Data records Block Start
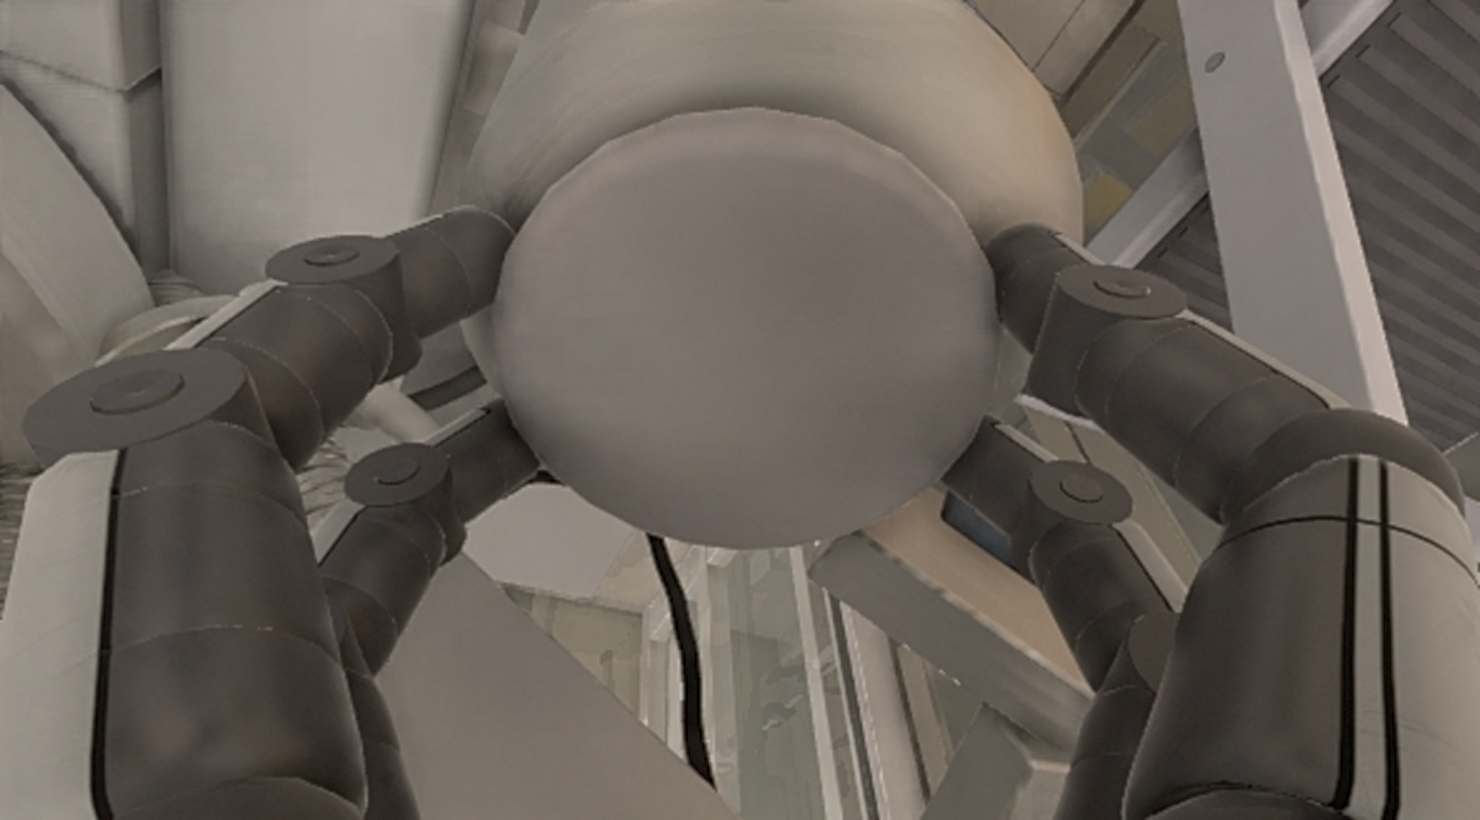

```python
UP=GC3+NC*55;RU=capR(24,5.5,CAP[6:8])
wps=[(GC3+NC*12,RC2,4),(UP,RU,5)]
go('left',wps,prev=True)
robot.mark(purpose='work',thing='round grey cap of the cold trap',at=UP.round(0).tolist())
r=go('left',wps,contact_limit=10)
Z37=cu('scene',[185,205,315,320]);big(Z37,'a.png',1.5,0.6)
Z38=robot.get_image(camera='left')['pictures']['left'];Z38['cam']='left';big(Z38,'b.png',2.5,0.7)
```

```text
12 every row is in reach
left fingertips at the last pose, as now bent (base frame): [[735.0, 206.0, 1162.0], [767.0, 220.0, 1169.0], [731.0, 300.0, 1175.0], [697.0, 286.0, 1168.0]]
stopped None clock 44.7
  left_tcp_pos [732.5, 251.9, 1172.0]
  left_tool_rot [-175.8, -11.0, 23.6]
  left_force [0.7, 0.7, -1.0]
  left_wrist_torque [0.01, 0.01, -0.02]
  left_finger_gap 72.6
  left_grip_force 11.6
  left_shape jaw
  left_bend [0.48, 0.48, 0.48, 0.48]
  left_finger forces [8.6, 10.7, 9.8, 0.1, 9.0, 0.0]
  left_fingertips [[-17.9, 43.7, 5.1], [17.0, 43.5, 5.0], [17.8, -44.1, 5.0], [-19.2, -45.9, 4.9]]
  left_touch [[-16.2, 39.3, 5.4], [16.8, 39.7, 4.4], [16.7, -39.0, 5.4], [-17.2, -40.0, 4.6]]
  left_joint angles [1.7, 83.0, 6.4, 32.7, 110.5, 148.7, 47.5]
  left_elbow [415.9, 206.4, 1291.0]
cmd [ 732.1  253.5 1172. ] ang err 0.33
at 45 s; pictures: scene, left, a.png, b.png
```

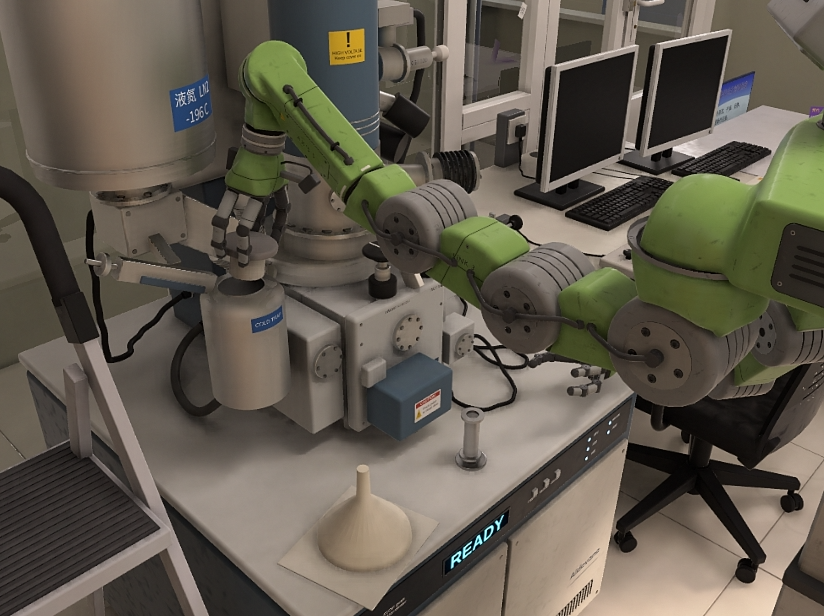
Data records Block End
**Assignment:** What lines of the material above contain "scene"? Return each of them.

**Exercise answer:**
Z37=cu('scene',[185,205,315,320]);big(Z37,'a.png',1.5,0.6)
at 45 s; pictures: scene, left, a.png, b.png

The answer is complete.